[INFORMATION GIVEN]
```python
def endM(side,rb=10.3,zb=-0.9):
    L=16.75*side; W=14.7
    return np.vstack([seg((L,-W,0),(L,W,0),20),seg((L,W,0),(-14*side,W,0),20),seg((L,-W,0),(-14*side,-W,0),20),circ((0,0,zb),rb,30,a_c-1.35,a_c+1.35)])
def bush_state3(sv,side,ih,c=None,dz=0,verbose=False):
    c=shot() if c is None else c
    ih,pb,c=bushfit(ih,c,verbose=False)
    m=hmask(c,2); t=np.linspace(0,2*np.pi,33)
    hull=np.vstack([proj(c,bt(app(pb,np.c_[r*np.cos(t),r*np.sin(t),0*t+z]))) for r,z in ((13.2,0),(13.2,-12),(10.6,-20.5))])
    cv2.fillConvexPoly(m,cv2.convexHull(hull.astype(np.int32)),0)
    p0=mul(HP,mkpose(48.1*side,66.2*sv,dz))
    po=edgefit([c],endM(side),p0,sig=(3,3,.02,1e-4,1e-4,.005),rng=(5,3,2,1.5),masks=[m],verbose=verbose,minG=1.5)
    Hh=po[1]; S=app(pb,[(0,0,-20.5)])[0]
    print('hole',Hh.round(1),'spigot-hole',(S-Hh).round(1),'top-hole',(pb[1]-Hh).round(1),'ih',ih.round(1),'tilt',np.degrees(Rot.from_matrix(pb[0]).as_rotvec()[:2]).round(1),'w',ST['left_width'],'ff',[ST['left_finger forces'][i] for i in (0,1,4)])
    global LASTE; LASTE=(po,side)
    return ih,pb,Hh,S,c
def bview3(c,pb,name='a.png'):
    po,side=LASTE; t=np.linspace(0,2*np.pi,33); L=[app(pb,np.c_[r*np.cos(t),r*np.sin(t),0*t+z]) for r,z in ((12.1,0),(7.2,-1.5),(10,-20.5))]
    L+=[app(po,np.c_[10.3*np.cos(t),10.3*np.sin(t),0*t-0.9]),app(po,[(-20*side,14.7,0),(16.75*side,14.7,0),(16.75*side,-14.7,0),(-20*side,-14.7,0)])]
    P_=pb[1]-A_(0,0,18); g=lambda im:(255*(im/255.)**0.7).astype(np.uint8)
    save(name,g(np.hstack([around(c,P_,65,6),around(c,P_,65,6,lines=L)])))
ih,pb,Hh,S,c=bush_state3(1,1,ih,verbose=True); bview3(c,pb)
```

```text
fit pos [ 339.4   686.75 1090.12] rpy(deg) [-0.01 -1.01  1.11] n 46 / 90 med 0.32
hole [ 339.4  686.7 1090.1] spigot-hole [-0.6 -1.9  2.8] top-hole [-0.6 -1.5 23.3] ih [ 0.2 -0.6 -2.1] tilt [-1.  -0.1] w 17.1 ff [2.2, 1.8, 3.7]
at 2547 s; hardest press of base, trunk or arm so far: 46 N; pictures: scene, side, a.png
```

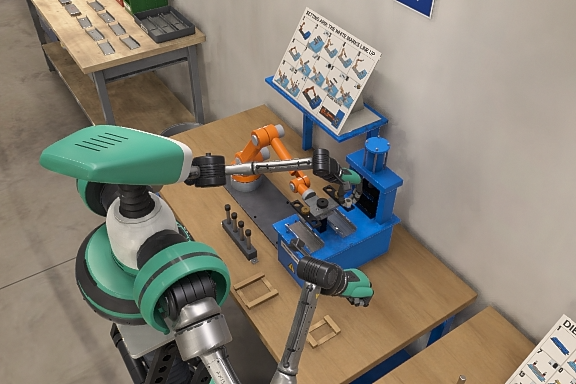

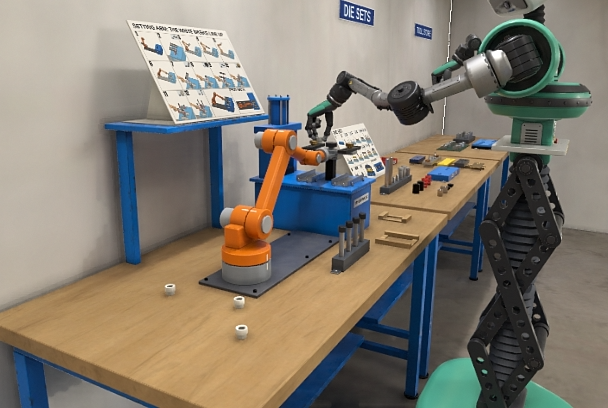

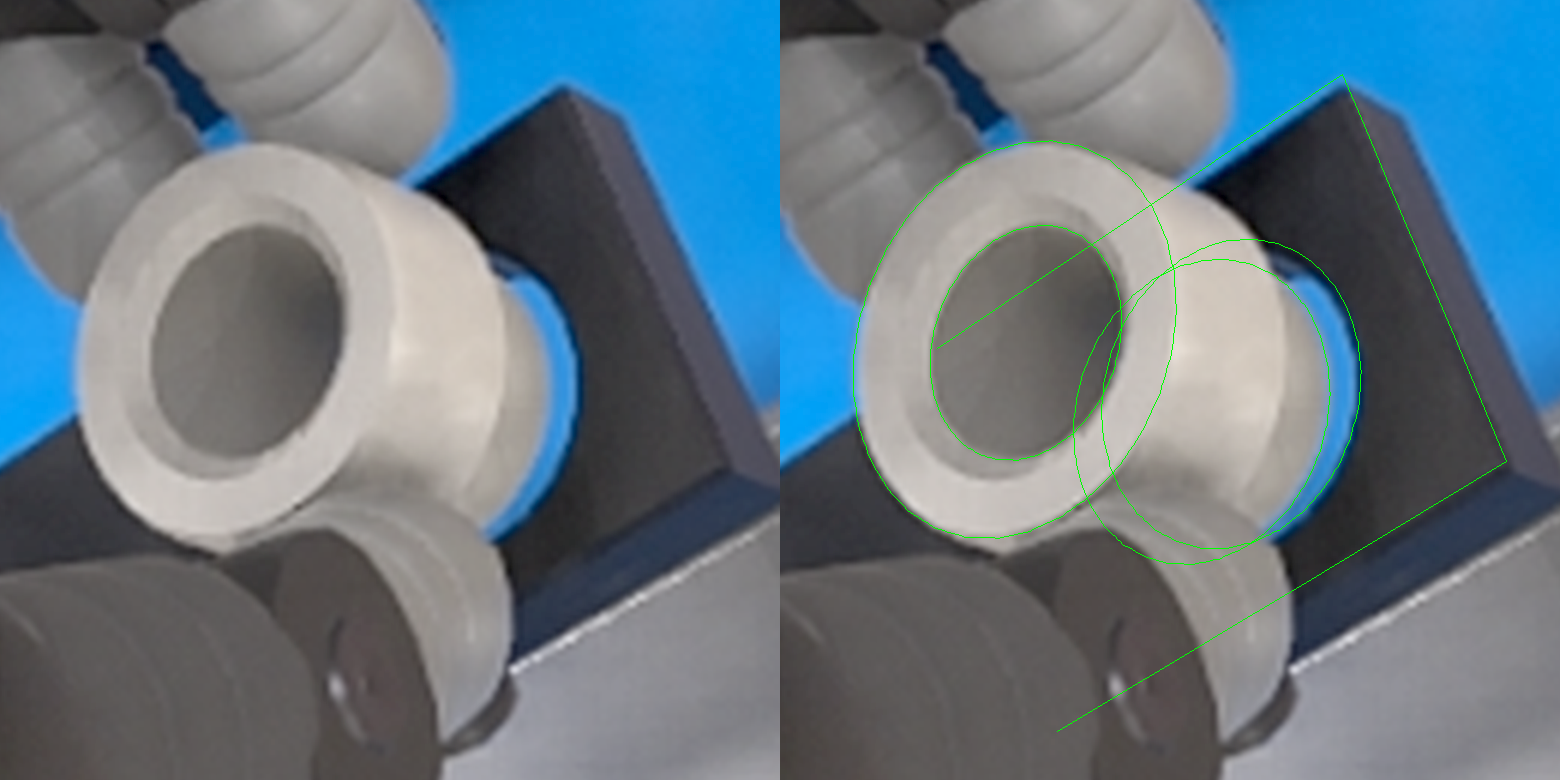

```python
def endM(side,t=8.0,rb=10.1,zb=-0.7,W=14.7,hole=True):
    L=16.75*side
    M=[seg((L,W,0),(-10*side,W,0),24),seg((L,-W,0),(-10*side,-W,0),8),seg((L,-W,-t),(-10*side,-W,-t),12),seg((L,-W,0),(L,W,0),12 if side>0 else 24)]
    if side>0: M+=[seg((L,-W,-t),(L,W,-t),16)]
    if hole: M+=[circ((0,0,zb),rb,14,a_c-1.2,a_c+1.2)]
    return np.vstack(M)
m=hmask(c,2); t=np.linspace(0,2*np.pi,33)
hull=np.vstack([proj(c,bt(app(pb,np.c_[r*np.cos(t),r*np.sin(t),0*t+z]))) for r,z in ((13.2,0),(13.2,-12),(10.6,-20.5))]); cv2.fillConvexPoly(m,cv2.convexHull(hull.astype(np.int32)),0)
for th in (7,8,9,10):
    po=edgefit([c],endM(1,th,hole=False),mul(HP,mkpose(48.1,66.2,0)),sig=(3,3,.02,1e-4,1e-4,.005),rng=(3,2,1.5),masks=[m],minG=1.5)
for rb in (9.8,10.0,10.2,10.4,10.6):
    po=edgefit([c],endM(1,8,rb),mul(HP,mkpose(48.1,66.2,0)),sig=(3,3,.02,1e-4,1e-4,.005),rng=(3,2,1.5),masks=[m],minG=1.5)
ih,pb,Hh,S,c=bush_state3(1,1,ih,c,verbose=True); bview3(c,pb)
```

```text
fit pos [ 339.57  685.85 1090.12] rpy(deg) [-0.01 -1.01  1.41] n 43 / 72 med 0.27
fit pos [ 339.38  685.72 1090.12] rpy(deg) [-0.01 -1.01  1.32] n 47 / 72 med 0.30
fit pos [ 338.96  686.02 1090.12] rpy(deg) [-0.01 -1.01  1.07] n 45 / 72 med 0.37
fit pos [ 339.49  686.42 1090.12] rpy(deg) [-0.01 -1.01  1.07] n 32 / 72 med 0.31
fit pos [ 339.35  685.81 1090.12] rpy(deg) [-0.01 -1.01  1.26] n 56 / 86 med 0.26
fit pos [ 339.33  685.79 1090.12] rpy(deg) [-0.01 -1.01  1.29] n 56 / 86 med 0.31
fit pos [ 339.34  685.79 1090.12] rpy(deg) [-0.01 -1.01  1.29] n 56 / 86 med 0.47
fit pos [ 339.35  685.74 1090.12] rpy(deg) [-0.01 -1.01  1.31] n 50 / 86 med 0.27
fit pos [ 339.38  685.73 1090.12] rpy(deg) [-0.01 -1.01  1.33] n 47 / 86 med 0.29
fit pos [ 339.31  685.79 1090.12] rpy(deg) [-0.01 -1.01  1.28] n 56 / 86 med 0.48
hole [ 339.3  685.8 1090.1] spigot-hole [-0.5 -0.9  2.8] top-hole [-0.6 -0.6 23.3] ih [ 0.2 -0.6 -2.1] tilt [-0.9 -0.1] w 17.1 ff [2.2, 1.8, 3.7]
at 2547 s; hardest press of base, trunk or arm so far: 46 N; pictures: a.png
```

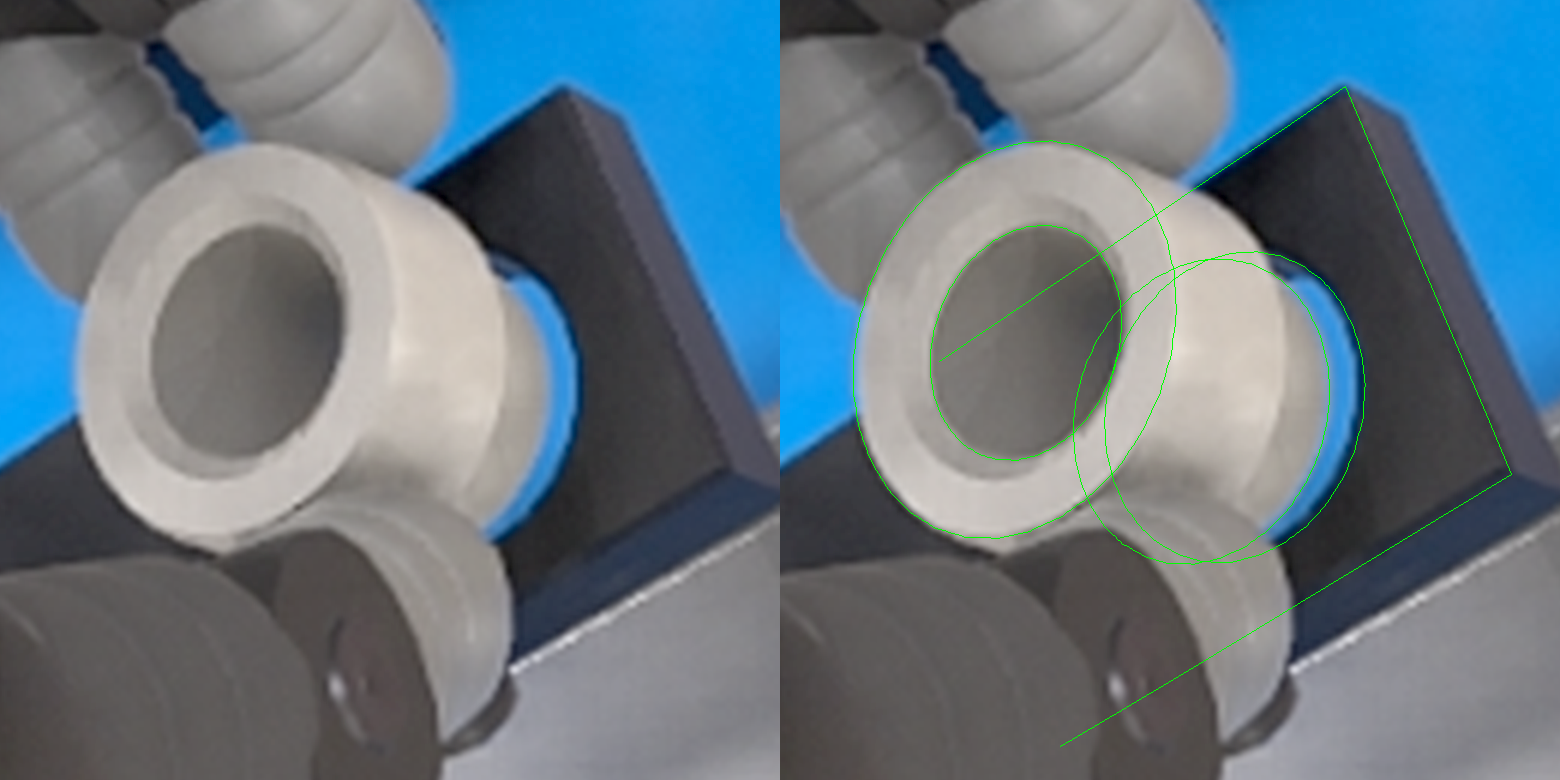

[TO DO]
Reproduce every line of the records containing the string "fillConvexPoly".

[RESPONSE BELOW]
    cv2.fillConvexPoly(m,cv2.convexHull(hull.astype(np.int32)),0)
hull=np.vstack([proj(c,bt(app(pb,np.c_[r*np.cos(t),r*np.sin(t),0*t+z]))) for r,z in ((13.2,0),(13.2,-12),(10.6,-20.5))]); cv2.fillConvexPoly(m,cv2.convexHull(hull.astype(np.int32)),0)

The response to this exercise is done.